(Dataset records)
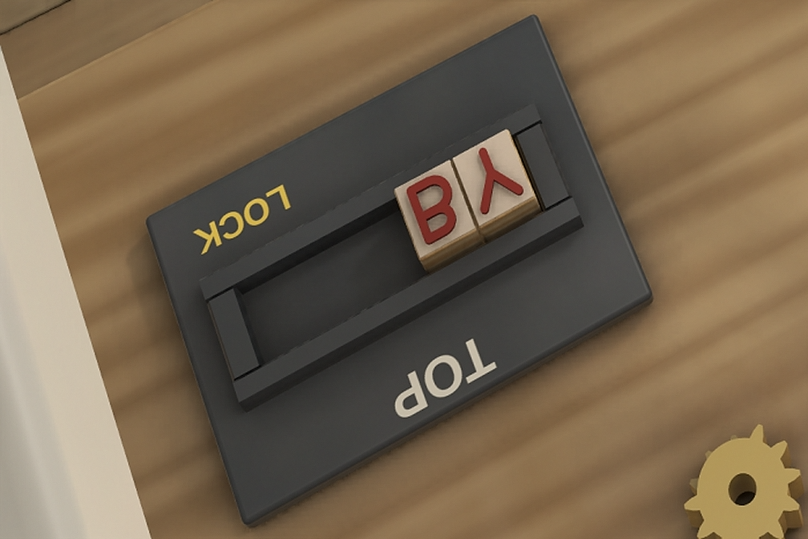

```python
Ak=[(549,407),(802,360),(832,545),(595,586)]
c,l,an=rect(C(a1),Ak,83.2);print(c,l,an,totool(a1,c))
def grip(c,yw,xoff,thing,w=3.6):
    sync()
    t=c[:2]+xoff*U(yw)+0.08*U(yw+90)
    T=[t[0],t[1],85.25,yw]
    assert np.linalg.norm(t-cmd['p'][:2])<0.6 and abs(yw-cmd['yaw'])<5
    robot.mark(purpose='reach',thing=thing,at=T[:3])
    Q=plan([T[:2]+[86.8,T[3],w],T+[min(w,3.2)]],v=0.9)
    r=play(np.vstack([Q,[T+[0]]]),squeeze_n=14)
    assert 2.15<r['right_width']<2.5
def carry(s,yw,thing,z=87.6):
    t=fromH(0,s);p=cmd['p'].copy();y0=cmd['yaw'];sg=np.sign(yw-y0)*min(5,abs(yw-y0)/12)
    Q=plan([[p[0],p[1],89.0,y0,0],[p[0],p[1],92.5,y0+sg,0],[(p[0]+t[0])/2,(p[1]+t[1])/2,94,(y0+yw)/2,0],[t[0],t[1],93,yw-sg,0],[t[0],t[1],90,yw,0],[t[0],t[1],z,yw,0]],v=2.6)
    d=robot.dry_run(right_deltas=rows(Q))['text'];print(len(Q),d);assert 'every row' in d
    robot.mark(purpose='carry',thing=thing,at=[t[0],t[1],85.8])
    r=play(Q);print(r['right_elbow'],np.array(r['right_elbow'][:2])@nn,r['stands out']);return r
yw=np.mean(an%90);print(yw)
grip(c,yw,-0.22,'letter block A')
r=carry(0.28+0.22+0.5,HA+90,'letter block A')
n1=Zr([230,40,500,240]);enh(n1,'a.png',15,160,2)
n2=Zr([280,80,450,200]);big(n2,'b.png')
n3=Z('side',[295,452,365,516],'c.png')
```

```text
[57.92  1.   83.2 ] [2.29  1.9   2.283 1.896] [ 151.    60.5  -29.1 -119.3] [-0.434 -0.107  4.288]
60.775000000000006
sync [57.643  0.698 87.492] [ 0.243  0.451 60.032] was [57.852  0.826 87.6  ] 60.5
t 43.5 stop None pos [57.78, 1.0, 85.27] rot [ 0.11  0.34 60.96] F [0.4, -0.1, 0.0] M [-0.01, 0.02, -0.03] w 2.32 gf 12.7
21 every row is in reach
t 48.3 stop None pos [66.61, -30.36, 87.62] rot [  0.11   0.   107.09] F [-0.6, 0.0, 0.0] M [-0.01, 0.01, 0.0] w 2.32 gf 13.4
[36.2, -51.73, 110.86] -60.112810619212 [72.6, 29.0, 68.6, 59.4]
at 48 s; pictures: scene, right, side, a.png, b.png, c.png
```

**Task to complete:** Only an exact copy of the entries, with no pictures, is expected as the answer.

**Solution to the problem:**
```python
Ak=[(549,407),(802,360),(832,545),(595,586)]
c,l,an=rect(C(a1),Ak,83.2);print(c,l,an,totool(a1,c))
def grip(c,yw,xoff,thing,w=3.6):
    sync()
    t=c[:2]+xoff*U(yw)+0.08*U(yw+90)
    T=[t[0],t[1],85.25,yw]
    assert np.linalg.norm(t-cmd['p'][:2])<0.6 and abs(yw-cmd['yaw'])<5
    robot.mark(purpose='reach',thing=thing,at=T[:3])
    Q=plan([T[:2]+[86.8,T[3],w],T+[min(w,3.2)]],v=0.9)
    r=play(np.vstack([Q,[T+[0]]]),squeeze_n=14)
    assert 2.15<r['right_width']<2.5
def carry(s,yw,thing,z=87.6):
    t=fromH(0,s);p=cmd['p'].copy();y0=cmd['yaw'];sg=np.sign(yw-y0)*min(5,abs(yw-y0)/12)
    Q=plan([[p[0],p[1],89.0,y0,0],[p[0],p[1],92.5,y0+sg,0],[(p[0]+t[0])/2,(p[1]+t[1])/2,94,(y0+yw)/2,0],[t[0],t[1],93,yw-sg,0],[t[0],t[1],90,yw,0],[t[0],t[1],z,yw,0]],v=2.6)
    d=robot.dry_run(right_deltas=rows(Q))['text'];print(len(Q),d);assert 'every row' in d
    robot.mark(purpose='carry',thing=thing,at=[t[0],t[1],85.8])
    r=play(Q);print(r['right_elbow'],np.array(r['right_elbow'][:2])@nn,r['stands out']);return r
yw=np.mean(an%90);print(yw)
grip(c,yw,-0.22,'letter block A')
r=carry(0.28+0.22+0.5,HA+90,'letter block A')
n1=Zr([230,40,500,240]);enh(n1,'a.png',15,160,2)
n2=Zr([280,80,450,200]);big(n2,'b.png')
n3=Z('side',[295,452,365,516],'c.png')
```

```text
[57.92  1.   83.2 ] [2.29  1.9   2.283 1.896] [ 151.    60.5  -29.1 -119.3] [-0.434 -0.107  4.288]
60.775000000000006
sync [57.643  0.698 87.492] [ 0.243  0.451 60.032] was [57.852  0.826 87.6  ] 60.5
t 43.5 stop None pos [57.78, 1.0, 85.27] rot [ 0.11  0.34 60.96] F [0.4, -0.1, 0.0] M [-0.01, 0.02, -0.03] w 2.32 gf 12.7
21 every row is in reach
t 48.3 stop None pos [66.61, -30.36, 87.62] rot [  0.11   0.   107.09] F [-0.6, 0.0, 0.0] M [-0.01, 0.01, 0.0] w 2.32 gf 13.4
[36.2, -51.73, 110.86] -60.112810619212 [72.6, 29.0, 68.6, 59.4]
at 48 s; pictures: scene, right, side, a.png, b.png, c.png
```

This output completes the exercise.